Troisièmement un trait particulier: la mention fréquente des liqueurs fortes. L'entr'acte des idées favorisait l'avènement de l'alcoolisme et tout vice des solitaires. Hogarth, tout à l'heure, va nous en donner les tableaux. Déjà, dans Robinson, le rhum revient à chaque instant et sous tous les prétextes.

L'Angleterre se reconnut si bien, accueillit tellement le livre qu'elle le prit pour une histoire vraie. Il fut traduit sur-le-champ en français. C'est sur le continent, en France, en Suisse, en Allemagne, qu'on en apprécia la vraie portée systématique, et bien au delà même de ce que peut-être l'auteur avait voulu, senti. Son lourd habit biblique n'empêcha pas qu'il n'eût une action profonde. Il a, bien plus que Locke, inspiré, préparé l'Émile.

CHAPITRE V
Rousseau.

Rousseau, dans ses trois livres qui parurent en trois ans (la Julie, le Contrat, l'Émile), eut l'effet tout-puissant de ce rayon subit qui transfigure les Alpes, quand un vent matinal balaye le brouillard de la nuit. Ce paysage immense, vu du Jura, semblait une mer grise d'où à peine surgissait quelque île. Mais tout s'éclaire, tout ressort, éclate avec cent nuances diverses. C'est comme un monde créé tout à coup, sorti du néant.
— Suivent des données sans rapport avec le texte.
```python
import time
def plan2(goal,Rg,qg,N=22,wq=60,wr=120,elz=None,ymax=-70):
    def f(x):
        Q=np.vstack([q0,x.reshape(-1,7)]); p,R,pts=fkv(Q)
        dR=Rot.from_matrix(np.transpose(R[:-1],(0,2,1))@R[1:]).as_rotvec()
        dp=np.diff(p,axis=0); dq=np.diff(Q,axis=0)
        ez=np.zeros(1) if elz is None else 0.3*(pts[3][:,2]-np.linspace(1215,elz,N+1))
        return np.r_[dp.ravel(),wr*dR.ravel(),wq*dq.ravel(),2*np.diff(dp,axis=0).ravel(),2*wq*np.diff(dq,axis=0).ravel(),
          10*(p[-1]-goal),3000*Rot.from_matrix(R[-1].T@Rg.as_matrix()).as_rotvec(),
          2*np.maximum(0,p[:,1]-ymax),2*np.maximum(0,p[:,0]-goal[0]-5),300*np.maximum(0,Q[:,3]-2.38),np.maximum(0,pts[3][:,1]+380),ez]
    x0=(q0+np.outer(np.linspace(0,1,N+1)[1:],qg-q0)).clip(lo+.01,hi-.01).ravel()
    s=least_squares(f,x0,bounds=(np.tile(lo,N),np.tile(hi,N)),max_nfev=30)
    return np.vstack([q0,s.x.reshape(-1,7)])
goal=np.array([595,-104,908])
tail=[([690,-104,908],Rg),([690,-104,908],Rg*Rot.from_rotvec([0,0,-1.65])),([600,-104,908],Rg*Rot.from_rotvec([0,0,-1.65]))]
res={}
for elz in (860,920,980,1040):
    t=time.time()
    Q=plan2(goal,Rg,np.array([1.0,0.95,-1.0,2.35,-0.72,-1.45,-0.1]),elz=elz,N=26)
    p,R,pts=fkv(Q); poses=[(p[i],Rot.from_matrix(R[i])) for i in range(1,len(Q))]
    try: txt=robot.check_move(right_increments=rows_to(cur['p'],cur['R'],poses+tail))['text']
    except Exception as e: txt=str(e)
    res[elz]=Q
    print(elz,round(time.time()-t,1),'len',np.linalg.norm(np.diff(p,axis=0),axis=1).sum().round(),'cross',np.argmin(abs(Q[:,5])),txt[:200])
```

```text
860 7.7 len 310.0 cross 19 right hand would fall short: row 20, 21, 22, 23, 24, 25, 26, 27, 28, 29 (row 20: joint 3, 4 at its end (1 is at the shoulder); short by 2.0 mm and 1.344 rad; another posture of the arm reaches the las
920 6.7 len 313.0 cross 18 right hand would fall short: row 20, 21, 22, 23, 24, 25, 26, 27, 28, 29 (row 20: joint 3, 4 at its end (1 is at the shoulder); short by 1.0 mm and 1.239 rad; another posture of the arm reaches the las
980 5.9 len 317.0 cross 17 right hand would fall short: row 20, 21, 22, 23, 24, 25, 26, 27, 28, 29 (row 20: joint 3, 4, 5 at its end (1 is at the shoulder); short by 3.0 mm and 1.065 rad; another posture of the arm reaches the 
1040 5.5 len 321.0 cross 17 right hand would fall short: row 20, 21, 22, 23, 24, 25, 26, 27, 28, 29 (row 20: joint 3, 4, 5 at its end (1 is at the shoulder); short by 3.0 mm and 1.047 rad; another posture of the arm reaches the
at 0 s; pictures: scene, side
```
Nuances fort diverses, plus ou moins vraies; beaucoup sont fantastiques, pleines de rêves encore, d'illusions. Au total, une grande lumière a envahi le paysage. Si tel détail nous trompe, l'ensemble est dans le vrai.

Ce puissant ouvrier, ce grand metteur en œuvre, qui eut certainement plus de talent que d'invention, méritait-il ce succès incroyable, le plus beau qu'homme ait eu jamais? Nous ne dirons pas: Non; nous ajournerons nos censures sur ses hésitations, ses reculs du jour à la nuit. Nous dirons plutôt: Oui. Il est sûr que ce grand coup d'art, cet éclat littéraire incroyable était mérité. Il partit d'un élan, d'un moment héroïque, d'une sublime crise du cœur.

Le moment où le pauvre, l'isolé, le déshérité, s'appuyant sur lui-même, fait appel à la conscience, retrouve, affirme l'harmonie, et, du fond du malheur, jure que le tout est bien!

Rousseau n'est nullement novateur. L'optimisme, depuis Leibnitz, depuis cent ans, était populaire en Europe, professé en Allemagne. Les déistes anglais l'avaient mis en honneur. Entre deux ombres absurdes, la férocité puritaine, l'imbécillité méthodiste, l'Angleterre avait eu comme un éclair humain, un appel au bon sens. Voltaire, en 1727, quand il revint de Londres incognito, encore exilé, ruiné, pauvre, et caché alors dans un grenier de Saint-Germain, écrit très noblement (contre Pascal et les pleureurs chrétiens): «L'homme est heureux. Il y a plus de bien que de mal.»

Il le soutient de même dans ses Discours, ses lettres à Frédéric. C'est le grand cours du siècle: l'Optimisme et la Liberté.

L'affreuse Guerre de Sept-Ans et le désastre de Lisbonne, tant de maux coup sur coup, firent pourtant tort à la lumière. Voltaire eut son éclipse (voy. mon Louis XV). Il se trouvait aussi que la diffusion du mouvement encyclopédique, la variété des sciences, leurs progrès même, avaient l'effet momentané de trop disperser l'âme, de lui faire oublier sa force intérieure et son moi. Diderot l'éprouvait, comme aujourd'hui Comte et Littré. Des lueurs fatalistes passaient, troublaient le jour. Complication mauvaise qui aurait à jamais ajourné la Révolution.